Ada idealisme tersendiri mengapa Yodi memutuskan kembali ke tanah air. “Saat di Singapura saya melihat banyak teknologi bagus yang bisa memberikan impact besar di Indonesia,” ujar Yodi mengungkapkan alasannya. Salah satunya adalah konsep optimalisasi operasional pesawat yang kemudian diterapkan di Kargo ini. “Kami ingin memberikan solusi logistik yang efektif sehingga cost otomatis menjadi turun,” tambah Yodi.

Bersama lima belas orang timnya, Yodi pun mendirikan Kargo di November 2015. Awalnya Kargo menjajal sistem distribusi dalam kota, lalu berkembang menjadi antarkota di Juni 2016. “Namun masih terbatas di Jawa dan Sumatera,” ungkap Yodi. Kepada para pengusaha truk, Kargo menawarkan solusi TMS berikut pelatihan cara penggunaannya. Untuk mengejar tingkat adopsi, sistem TMS Kargo ini pun masih gratis digunakan pemilik truk. “Ke depannya akan berbasis transaction fee,” ujar Yodi menjelaskan model bisnis Kargo.

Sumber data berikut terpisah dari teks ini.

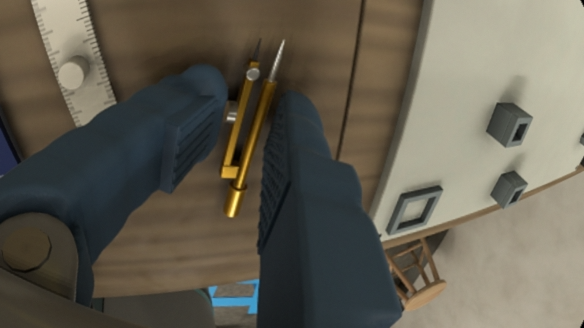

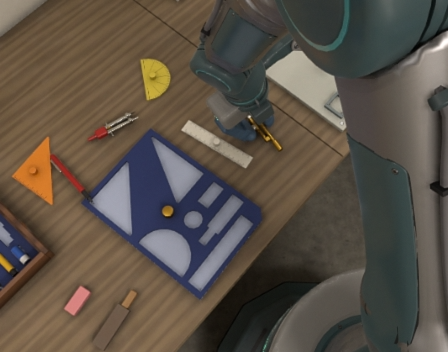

Meski menawarkan berbagai perubahan bagi pengusaha, akusisi vendor menjadi tantangan utama Kargo. “Untuk mencari perusahaan trucking yang tersebar di seluruh Indonesia ini sangat susah,” ungkap Yodi sambil tersenyum lebar. Mayoritas pengusaha tidak bergabung di asosiasi, serta jarang yang menyebutkan eksistensinya di internet. “Bahkan banyak yang tidak punya papan nama di kantornya,” ungkap Yodi. Walhasil, kini Kargo lebih banyak mengandalkan penawaran door-to-door yang terbilang memakan waktu dan tenaga.

Meskipun begitu, Kargo saat ini sudah mampu bekerja sama dengan enam puluh perusahaan distribusi. “Satu perusahaan bisa memiliki 50 sampai 300 truk,” ungkap Yodi menggambarkan armada yang kini tergabung di Kargo. Untuk menjamin kualitas layanan, Kargo melakukan seleksi yang cukup ketat kepada perusahaan truk. Yang pertama adalah perusahaan tersebut harus sudah menjadi badan usaha. “Kami juga mengecek mereka telah pernah mengirim ke mana saja dan siapa kliennya,” tambah Yodi.

Namun berkaca dari keadaan di lapangan, rendahnya kualitas layanan perusahaan distribusi sebenarnya banyak disebabkan sistem pengerjaan yang masih manual. “Contohnya soal salah kirim atau dokumen terselip, itu penyebabnya karena semua proses masih berlangsung manual,” ungkap Yodi. Ketika beralih menggunakan sistem berbasis digital, sebagian besar masalah itu bisa diatasi.